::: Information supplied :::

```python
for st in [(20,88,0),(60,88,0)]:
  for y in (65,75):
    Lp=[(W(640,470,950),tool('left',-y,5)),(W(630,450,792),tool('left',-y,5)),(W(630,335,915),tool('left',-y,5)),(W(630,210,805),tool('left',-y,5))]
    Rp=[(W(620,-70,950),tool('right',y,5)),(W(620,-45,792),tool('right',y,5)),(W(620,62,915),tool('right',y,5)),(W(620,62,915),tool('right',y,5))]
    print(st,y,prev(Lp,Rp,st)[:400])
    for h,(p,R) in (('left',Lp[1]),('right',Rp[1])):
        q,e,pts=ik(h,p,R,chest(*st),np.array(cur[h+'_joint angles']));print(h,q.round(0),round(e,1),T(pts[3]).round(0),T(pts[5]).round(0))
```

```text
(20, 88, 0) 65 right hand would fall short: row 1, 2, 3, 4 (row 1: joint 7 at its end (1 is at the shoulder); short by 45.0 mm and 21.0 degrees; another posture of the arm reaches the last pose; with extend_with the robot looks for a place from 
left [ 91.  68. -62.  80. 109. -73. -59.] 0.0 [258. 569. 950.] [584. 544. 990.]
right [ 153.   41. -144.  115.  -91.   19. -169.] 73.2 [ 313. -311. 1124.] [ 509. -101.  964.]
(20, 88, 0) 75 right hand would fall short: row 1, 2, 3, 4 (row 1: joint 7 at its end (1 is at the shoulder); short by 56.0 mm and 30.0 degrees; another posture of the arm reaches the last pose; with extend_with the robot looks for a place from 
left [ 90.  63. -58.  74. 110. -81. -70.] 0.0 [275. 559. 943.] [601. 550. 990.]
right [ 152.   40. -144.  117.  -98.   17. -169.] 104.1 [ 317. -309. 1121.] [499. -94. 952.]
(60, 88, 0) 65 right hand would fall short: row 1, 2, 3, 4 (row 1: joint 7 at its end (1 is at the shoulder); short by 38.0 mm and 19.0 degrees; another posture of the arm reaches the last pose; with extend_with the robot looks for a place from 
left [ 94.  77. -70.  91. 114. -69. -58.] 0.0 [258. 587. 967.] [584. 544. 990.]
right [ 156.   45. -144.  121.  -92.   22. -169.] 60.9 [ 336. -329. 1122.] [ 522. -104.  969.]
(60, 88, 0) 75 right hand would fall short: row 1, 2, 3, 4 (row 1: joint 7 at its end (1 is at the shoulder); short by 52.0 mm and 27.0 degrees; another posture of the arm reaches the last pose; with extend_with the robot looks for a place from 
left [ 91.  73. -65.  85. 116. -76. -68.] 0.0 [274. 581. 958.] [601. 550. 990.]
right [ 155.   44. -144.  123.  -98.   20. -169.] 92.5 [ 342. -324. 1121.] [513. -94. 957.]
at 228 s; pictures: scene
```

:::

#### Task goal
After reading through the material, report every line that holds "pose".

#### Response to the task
(20, 88, 0) 65 right hand would fall short: row 1, 2, 3, 4 (row 1: joint 7 at its end (1 is at the shoulder); short by 45.0 mm and 21.0 degrees; another posture of the arm reaches the last pose; with extend_with the robot looks for a place from 
(20, 88, 0) 75 right hand would fall short: row 1, 2, 3, 4 (row 1: joint 7 at its end (1 is at the shoulder); short by 56.0 mm and 30.0 degrees; another posture of the arm reaches the last pose; with extend_with the robot looks for a place from 
(60, 88, 0) 65 right hand would fall short: row 1, 2, 3, 4 (row 1: joint 7 at its end (1 is at the shoulder); short by 38.0 mm and 19.0 degrees; another posture of the arm reaches the last pose; with extend_with the robot looks for a place from 
(60, 88, 0) 75 right hand would fall short: row 1, 2, 3, 4 (row 1: joint 7 at its end (1 is at the shoulder); short by 52.0 mm and 27.0 degrees; another posture of the arm reaches the last pose; with extend_with the robot looks for a place from 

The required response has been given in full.